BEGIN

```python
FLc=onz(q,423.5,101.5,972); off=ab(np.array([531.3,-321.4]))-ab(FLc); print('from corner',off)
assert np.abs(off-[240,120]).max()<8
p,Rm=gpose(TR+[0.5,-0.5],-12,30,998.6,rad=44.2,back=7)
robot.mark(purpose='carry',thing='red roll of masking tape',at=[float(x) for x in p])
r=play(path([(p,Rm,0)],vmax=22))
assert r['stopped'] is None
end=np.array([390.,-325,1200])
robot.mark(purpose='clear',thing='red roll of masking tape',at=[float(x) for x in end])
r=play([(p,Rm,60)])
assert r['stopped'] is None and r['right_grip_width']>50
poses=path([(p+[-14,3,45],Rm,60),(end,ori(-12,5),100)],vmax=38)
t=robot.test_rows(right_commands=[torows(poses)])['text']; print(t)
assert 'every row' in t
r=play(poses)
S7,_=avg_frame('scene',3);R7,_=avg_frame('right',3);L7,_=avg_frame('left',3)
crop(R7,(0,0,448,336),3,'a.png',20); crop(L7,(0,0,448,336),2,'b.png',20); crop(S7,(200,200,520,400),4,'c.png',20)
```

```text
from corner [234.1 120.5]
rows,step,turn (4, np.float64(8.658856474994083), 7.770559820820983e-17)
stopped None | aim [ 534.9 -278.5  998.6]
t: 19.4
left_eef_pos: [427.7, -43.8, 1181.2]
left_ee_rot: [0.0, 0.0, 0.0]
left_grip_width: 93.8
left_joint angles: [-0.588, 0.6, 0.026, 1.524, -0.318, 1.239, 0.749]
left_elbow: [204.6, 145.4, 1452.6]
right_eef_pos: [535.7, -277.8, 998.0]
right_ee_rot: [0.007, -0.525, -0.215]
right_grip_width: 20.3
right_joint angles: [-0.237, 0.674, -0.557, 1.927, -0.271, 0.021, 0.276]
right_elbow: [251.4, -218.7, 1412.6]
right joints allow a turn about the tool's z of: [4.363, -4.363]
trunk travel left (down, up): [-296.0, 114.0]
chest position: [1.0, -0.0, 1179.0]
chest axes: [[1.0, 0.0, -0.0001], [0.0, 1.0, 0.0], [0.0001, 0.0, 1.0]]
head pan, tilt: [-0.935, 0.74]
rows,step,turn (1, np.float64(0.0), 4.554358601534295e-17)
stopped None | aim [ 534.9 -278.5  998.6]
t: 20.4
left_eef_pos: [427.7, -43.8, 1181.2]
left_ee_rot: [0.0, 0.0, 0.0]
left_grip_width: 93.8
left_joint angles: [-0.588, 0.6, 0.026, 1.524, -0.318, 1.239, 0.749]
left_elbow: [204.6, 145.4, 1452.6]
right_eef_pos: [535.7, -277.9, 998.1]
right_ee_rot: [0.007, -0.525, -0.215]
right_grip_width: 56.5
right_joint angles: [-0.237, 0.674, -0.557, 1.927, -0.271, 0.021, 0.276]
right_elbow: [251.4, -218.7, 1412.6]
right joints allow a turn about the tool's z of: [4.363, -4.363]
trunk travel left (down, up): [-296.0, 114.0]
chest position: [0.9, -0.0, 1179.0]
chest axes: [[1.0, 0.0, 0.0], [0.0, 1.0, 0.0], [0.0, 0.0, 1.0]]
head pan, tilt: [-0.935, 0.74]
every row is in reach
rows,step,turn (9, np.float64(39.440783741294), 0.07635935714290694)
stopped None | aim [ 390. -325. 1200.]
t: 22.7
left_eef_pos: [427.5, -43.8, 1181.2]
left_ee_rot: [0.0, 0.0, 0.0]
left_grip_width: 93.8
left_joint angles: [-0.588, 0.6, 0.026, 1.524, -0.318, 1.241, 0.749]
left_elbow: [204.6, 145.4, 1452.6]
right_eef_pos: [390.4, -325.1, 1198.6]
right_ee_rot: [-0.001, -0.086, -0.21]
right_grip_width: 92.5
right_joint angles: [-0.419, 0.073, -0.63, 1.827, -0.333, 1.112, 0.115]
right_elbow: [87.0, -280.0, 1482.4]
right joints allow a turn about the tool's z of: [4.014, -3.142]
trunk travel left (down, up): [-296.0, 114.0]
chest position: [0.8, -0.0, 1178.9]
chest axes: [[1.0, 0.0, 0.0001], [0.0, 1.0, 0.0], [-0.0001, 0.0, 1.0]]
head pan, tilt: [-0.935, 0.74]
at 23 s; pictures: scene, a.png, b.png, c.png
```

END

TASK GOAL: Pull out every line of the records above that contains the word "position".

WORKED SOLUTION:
chest position: [1.0, -0.0, 1179.0]
chest position: [0.9, -0.0, 1179.0]
chest position: [0.8, -0.0, 1178.9]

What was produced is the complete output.